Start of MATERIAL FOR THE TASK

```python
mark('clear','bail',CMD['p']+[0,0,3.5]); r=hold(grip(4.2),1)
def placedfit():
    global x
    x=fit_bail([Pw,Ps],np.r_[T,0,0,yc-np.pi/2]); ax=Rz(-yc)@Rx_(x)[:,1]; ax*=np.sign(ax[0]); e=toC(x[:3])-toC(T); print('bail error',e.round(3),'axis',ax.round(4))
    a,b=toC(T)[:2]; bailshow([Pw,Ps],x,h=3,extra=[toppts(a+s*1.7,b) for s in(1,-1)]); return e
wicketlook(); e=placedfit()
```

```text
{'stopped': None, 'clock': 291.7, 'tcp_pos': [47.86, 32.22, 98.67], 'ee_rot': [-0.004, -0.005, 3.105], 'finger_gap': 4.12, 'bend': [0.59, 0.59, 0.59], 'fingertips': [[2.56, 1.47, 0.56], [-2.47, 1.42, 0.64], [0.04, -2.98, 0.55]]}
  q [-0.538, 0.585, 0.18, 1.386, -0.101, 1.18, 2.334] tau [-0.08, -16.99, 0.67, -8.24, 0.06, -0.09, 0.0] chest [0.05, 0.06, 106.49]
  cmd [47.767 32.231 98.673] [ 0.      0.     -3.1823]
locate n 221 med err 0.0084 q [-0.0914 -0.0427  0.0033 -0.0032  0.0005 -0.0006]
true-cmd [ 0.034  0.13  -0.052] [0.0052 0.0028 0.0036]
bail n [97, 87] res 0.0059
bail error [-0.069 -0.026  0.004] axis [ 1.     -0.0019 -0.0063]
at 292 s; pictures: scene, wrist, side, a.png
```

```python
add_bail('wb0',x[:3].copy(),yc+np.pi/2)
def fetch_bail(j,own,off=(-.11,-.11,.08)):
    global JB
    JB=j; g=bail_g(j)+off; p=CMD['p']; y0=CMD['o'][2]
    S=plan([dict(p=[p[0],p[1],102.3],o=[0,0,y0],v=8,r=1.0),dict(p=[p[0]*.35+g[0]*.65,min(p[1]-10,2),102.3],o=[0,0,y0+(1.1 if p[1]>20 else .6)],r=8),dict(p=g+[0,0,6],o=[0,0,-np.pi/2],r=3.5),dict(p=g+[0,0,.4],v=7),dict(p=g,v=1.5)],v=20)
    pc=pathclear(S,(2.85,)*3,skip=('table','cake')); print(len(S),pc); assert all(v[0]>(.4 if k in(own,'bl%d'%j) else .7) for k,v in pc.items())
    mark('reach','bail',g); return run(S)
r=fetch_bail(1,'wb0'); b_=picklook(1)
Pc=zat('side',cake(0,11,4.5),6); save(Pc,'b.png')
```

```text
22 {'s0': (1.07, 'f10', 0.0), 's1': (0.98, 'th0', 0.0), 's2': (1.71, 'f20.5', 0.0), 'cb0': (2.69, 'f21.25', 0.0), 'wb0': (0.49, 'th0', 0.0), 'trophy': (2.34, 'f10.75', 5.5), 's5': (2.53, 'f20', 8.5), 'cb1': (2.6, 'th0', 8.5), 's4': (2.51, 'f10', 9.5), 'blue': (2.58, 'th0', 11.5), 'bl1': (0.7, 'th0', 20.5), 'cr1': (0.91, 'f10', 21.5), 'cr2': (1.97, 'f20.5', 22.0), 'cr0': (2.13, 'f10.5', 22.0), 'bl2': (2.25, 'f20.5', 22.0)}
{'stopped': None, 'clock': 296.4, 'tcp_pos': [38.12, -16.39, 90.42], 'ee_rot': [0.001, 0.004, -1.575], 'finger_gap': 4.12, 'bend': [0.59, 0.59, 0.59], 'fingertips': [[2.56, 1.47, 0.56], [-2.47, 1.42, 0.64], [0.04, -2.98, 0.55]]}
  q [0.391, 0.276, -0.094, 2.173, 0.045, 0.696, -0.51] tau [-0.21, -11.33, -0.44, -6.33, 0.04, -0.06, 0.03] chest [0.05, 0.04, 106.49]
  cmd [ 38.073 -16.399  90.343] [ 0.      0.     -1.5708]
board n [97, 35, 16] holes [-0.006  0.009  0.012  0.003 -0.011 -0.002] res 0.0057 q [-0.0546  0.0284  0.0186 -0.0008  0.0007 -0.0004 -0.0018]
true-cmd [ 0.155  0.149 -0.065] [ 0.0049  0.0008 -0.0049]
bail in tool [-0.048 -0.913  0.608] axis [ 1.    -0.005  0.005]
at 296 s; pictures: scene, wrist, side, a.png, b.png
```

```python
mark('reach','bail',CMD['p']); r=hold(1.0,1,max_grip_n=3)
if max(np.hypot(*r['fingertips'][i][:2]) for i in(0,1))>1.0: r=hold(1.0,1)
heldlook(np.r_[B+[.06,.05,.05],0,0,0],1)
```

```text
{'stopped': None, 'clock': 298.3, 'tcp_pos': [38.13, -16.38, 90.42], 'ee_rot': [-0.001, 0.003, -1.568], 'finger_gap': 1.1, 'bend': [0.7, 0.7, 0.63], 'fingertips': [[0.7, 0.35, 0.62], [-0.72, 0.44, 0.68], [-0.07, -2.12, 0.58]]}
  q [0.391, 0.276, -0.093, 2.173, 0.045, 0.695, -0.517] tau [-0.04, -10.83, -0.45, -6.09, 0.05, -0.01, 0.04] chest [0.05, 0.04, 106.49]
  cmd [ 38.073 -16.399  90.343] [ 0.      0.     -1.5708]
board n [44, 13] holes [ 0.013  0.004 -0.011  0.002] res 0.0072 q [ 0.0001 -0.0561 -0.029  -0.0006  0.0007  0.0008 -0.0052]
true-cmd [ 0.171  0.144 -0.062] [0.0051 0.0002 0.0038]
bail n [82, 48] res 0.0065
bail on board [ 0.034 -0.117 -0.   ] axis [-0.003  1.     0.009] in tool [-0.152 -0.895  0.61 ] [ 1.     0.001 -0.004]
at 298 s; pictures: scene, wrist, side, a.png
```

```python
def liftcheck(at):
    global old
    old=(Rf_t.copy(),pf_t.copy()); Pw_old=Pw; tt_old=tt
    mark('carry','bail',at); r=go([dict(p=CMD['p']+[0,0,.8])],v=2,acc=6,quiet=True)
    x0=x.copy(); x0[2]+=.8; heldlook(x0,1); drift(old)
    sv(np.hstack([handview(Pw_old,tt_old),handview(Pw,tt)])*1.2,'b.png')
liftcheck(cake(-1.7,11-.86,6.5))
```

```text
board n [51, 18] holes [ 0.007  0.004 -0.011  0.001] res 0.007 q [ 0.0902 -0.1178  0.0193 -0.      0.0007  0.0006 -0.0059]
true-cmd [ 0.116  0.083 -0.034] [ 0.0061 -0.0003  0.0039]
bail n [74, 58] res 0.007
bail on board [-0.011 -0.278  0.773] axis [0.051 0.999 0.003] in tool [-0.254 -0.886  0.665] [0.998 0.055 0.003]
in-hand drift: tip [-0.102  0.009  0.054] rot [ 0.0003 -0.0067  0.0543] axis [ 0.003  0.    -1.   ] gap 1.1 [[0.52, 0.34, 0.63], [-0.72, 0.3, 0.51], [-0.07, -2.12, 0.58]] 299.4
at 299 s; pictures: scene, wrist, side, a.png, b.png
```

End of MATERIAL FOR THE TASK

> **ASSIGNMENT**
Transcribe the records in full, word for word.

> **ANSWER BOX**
```python
mark('clear','bail',CMD['p']+[0,0,3.5]); r=hold(grip(4.2),1)
def placedfit():
    global x
    x=fit_bail([Pw,Ps],np.r_[T,0,0,yc-np.pi/2]); ax=Rz(-yc)@Rx_(x)[:,1]; ax*=np.sign(ax[0]); e=toC(x[:3])-toC(T); print('bail error',e.round(3),'axis',ax.round(4))
    a,b=toC(T)[:2]; bailshow([Pw,Ps],x,h=3,extra=[toppts(a+s*1.7,b) for s in(1,-1)]); return e
wicketlook(); e=placedfit()
```

```text
{'stopped': None, 'clock': 291.7, 'tcp_pos': [47.86, 32.22, 98.67], 'ee_rot': [-0.004, -0.005, 3.105], 'finger_gap': 4.12, 'bend': [0.59, 0.59, 0.59], 'fingertips': [[2.56, 1.47, 0.56], [-2.47, 1.42, 0.64], [0.04, -2.98, 0.55]]}
  q [-0.538, 0.585, 0.18, 1.386, -0.101, 1.18, 2.334] tau [-0.08, -16.99, 0.67, -8.24, 0.06, -0.09, 0.0] chest [0.05, 0.06, 106.49]
  cmd [47.767 32.231 98.673] [ 0.      0.     -3.1823]
locate n 221 med err 0.0084 q [-0.0914 -0.0427  0.0033 -0.0032  0.0005 -0.0006]
true-cmd [ 0.034  0.13  -0.052] [0.0052 0.0028 0.0036]
bail n [97, 87] res 0.0059
bail error [-0.069 -0.026  0.004] axis [ 1.     -0.0019 -0.0063]
at 292 s; pictures: scene, wrist, side, a.png
```

```python
add_bail('wb0',x[:3].copy(),yc+np.pi/2)
def fetch_bail(j,own,off=(-.11,-.11,.08)):
    global JB
    JB=j; g=bail_g(j)+off; p=CMD['p']; y0=CMD['o'][2]
    S=plan([dict(p=[p[0],p[1],102.3],o=[0,0,y0],v=8,r=1.0),dict(p=[p[0]*.35+g[0]*.65,min(p[1]-10,2),102.3],o=[0,0,y0+(1.1 if p[1]>20 else .6)],r=8),dict(p=g+[0,0,6],o=[0,0,-np.pi/2],r=3.5),dict(p=g+[0,0,.4],v=7),dict(p=g,v=1.5)],v=20)
    pc=pathclear(S,(2.85,)*3,skip=('table','cake')); print(len(S),pc); assert all(v[0]>(.4 if k in(own,'bl%d'%j) else .7) for k,v in pc.items())
    mark('reach','bail',g); return run(S)
r=fetch_bail(1,'wb0'); b_=picklook(1)
Pc=zat('side',cake(0,11,4.5),6); save(Pc,'b.png')
```

```text
22 {'s0': (1.07, 'f10', 0.0), 's1': (0.98, 'th0', 0.0), 's2': (1.71, 'f20.5', 0.0), 'cb0': (2.69, 'f21.25', 0.0), 'wb0': (0.49, 'th0', 0.0), 'trophy': (2.34, 'f10.75', 5.5), 's5': (2.53, 'f20', 8.5), 'cb1': (2.6, 'th0', 8.5), 's4': (2.51, 'f10', 9.5), 'blue': (2.58, 'th0', 11.5), 'bl1': (0.7, 'th0', 20.5), 'cr1': (0.91, 'f10', 21.5), 'cr2': (1.97, 'f20.5', 22.0), 'cr0': (2.13, 'f10.5', 22.0), 'bl2': (2.25, 'f20.5', 22.0)}
{'stopped': None, 'clock': 296.4, 'tcp_pos': [38.12, -16.39, 90.42], 'ee_rot': [0.001, 0.004, -1.575], 'finger_gap': 4.12, 'bend': [0.59, 0.59, 0.59], 'fingertips': [[2.56, 1.47, 0.56], [-2.47, 1.42, 0.64], [0.04, -2.98, 0.55]]}
  q [0.391, 0.276, -0.094, 2.173, 0.045, 0.696, -0.51] tau [-0.21, -11.33, -0.44, -6.33, 0.04, -0.06, 0.03] chest [0.05, 0.04, 106.49]
  cmd [ 38.073 -16.399  90.343] [ 0.      0.     -1.5708]
board n [97, 35, 16] holes [-0.006  0.009  0.012  0.003 -0.011 -0.002] res 0.0057 q [-0.0546  0.0284  0.0186 -0.0008  0.0007 -0.0004 -0.0018]
true-cmd [ 0.155  0.149 -0.065] [ 0.0049  0.0008 -0.0049]
bail in tool [-0.048 -0.913  0.608] axis [ 1.    -0.005  0.005]
at 296 s; pictures: scene, wrist, side, a.png, b.png
```

```python
mark('reach','bail',CMD['p']); r=hold(1.0,1,max_grip_n=3)
if max(np.hypot(*r['fingertips'][i][:2]) for i in(0,1))>1.0: r=hold(1.0,1)
heldlook(np.r_[B+[.06,.05,.05],0,0,0],1)
```

```text
{'stopped': None, 'clock': 298.3, 'tcp_pos': [38.13, -16.38, 90.42], 'ee_rot': [-0.001, 0.003, -1.568], 'finger_gap': 1.1, 'bend': [0.7, 0.7, 0.63], 'fingertips': [[0.7, 0.35, 0.62], [-0.72, 0.44, 0.68], [-0.07, -2.12, 0.58]]}
  q [0.391, 0.276, -0.093, 2.173, 0.045, 0.695, -0.517] tau [-0.04, -10.83, -0.45, -6.09, 0.05, -0.01, 0.04] chest [0.05, 0.04, 106.49]
  cmd [ 38.073 -16.399  90.343] [ 0.      0.     -1.5708]
board n [44, 13] holes [ 0.013  0.004 -0.011  0.002] res 0.0072 q [ 0.0001 -0.0561 -0.029  -0.0006  0.0007  0.0008 -0.0052]
true-cmd [ 0.171  0.144 -0.062] [0.0051 0.0002 0.0038]
bail n [82, 48] res 0.0065
bail on board [ 0.034 -0.117 -0.   ] axis [-0.003  1.     0.009] in tool [-0.152 -0.895  0.61 ] [ 1.     0.001 -0.004]
at 298 s; pictures: scene, wrist, side, a.png
```

```python
def liftcheck(at):
    global old
    old=(Rf_t.copy(),pf_t.copy()); Pw_old=Pw; tt_old=tt
    mark('carry','bail',at); r=go([dict(p=CMD['p']+[0,0,.8])],v=2,acc=6,quiet=True)
    x0=x.copy(); x0[2]+=.8; heldlook(x0,1); drift(old)
    sv(np.hstack([handview(Pw_old,tt_old),handview(Pw,tt)])*1.2,'b.png')
liftcheck(cake(-1.7,11-.86,6.5))
```

```text
board n [51, 18] holes [ 0.007  0.004 -0.011  0.001] res 0.007 q [ 0.0902 -0.1178  0.0193 -0.      0.0007  0.0006 -0.0059]
true-cmd [ 0.116  0.083 -0.034] [ 0.0061 -0.0003  0.0039]
bail n [74, 58] res 0.007
bail on board [-0.011 -0.278  0.773] axis [0.051 0.999 0.003] in tool [-0.254 -0.886  0.665] [0.998 0.055 0.003]
in-hand drift: tip [-0.102  0.009  0.054] rot [ 0.0003 -0.0067  0.0543] axis [ 0.003  0.    -1.   ] gap 1.1 [[0.52, 0.34, 0.63], [-0.72, 0.3, 0.51], [-0.07, -2.12, 0.58]] 299.4
at 299 s; pictures: scene, wrist, side, a.png, b.png
```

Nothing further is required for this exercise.